This editorial is based on “Road To Natural Farming” which was published in Indian Express on 24/02/2022. It talks about the significance of natural farming.

For Prelims: Natural Farming, Zero-Budget Natural Farming (ZBNF), Bhartiya Prakritik Krishi Paddhati Programme (BPKP), Paramparagat Krishi Vikas Yojana (PKVY), Carbon Sequestration, National Mission on Sustainable Agriculture.

For Mains: Natural Farming - Significance and Associated Issues, Methods to Promote Natural Farming.

In the budget speech, the Finance Minister of India reaffirmed the Government’s commitment to natural, chemical-free, organic and Zero-Budget Natural Farming (ZBNF). It is the third time in the last four budget speeches where (zero budget) natural farming finds a mention.

Natural Farming, as the name suggests, is the art, practice and, increasingly, the science of working with nature to achieve much more with less.

This practice, however, has been associated with decline in yields and not much improvement in farmers’ incomes. To overcome such challenges, providing incentives to farmers for transitioning to chemical-free farming and providing them the assistance of peer farmers and institutions who are already engaged in natural farming, would be ideal.

Natural or Chemical-Free Farming

What is Natural Farming and Its Significance?

  • This farming approach was introduced by Masanobu Fukuoka, a Japanese farmer and philosopher, in his 1975 book The One-Straw Revolution.
  • It is a diversified farming system that integrates crops, trees and livestock, allowing the optimum use of functional biodiversity.
    • Internationally, Natural Farming is considered a form of regenerative agriculture—a prominent strategy to save the planet.
  • It holds the promise of enhancing farmers’ income while delivering many other benefits, such as restoration of soil fertility and environmental health, and mitigating and/or reducing greenhouse gas emissions.
  • It has the potential to manage land practices and sequester carbon from the atmosphere in soils and plants, where it is actually useful.

What Initiatives have been Launched in this Regard?

  • In India, Natural farming is promoted as Bhartiya Prakritik Krishi Paddhati Programme (BPKP) under Paramparagat Krishi Vikas Yojana (PKVY).
    • BPKP is aimed at promoting traditional indigenous practices which reduce externally purchased inputs.
  • Sub-mission on AgroForestry (SMAF) aims to encourage farmers to plant multi-purpose trees together with the agriculture crops for climate resilience and an additional source of income to the farmers, as well as enhanced feedstock to inter alia wood-based and herbal industry.
  • National Mission on Sustainable Agriculture (NMSA) was launched to develop, demonstrate and disseminate the techniques to make agriculture resilient to adverse impacts of climate change.
  • Mission Organic Value Chain Development for North Eastern Region (MOVCDNER) is a sub-mission under NMSA which aims to develop certified organic production in a value chain mode.
  • In the Budget 2022-23, Rashtriya Krishi Vikas Yojana has received a 4.2-times (year-on-year) larger allocation of Rs 10,433 crore, which will earmark funds for the on-ground implementation of chemical-free farming.
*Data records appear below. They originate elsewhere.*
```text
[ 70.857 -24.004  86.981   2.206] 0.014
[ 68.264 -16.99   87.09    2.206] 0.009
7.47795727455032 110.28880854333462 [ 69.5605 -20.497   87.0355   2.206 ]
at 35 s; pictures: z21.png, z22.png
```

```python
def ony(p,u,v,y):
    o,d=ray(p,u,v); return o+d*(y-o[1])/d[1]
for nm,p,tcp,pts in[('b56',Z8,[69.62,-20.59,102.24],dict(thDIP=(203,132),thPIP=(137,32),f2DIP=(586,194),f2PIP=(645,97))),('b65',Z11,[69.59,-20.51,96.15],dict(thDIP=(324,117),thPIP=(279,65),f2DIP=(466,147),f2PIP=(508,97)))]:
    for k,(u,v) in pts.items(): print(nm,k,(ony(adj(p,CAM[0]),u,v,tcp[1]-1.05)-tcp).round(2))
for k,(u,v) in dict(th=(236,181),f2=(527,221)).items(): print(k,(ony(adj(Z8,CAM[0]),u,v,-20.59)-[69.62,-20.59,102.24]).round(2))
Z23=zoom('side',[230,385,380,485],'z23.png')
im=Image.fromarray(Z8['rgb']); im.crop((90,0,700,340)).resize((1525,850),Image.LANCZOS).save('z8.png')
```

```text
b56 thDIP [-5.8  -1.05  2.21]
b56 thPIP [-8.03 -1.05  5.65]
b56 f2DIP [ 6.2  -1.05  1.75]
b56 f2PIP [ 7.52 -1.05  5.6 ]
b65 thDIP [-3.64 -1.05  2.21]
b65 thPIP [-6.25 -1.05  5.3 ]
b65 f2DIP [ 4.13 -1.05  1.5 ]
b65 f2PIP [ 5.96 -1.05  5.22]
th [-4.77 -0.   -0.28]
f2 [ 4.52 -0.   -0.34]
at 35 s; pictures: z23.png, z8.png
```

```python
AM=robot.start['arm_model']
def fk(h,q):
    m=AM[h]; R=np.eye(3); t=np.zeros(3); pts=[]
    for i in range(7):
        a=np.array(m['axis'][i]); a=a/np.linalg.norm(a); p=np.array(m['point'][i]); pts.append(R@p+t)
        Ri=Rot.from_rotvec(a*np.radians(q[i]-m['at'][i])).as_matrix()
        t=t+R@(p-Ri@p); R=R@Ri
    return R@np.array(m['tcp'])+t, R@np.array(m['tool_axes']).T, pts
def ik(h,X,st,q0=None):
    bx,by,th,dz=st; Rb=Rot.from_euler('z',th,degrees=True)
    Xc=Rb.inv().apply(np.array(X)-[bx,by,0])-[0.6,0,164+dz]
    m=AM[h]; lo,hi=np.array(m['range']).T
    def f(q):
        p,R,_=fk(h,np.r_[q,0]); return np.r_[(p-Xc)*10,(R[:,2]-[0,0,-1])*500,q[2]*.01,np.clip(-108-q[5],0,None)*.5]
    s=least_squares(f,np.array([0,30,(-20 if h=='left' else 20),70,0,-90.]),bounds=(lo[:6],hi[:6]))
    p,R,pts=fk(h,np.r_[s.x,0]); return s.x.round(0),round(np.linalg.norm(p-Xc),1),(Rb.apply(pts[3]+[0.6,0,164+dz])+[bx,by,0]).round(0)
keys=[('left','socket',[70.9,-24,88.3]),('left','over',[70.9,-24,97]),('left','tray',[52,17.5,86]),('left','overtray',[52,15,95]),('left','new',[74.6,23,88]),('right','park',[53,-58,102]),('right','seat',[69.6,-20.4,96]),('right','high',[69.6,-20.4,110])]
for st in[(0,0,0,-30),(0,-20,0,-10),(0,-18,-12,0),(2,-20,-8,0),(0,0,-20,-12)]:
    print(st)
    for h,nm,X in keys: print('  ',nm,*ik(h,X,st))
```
What are the Associated Issues?

  • Sikkim (India's first organic state), has seen some decline in yields following conversion to organic farming.
  • Many farmers have reverted to conventional farming after seeing their ZBNF returns drop after a few years.
  • While ZBNF has definitely helped preserve soil fertility, its role in boosting productivity and farmers’ income isn’t conclusive yet.
  • An often-cited barrier by farmers in transitioning to chemical-free agriculture is the lack of readily available natural inputs. Not every farmer has the time, patience, or labour to develop their own inputs.
  • A study in Nature Sustainability states that while the nutrient value of the natural inputs is similar to the chemical ones used in low-input farms (farms using lower quantities of fertilisers and pesticides), it is less in high-input farms.
    • When such nutrient deficiencies are aggregated at a large scale, it might hamper the yield over the years, potentially leading to food security concerns.
  • Although the Budget 2022-23 envisages the promotion of natural or chemical-free farming across the country, no specific allocations have been made to the Ministry of Agriculture and Farmers Welfare.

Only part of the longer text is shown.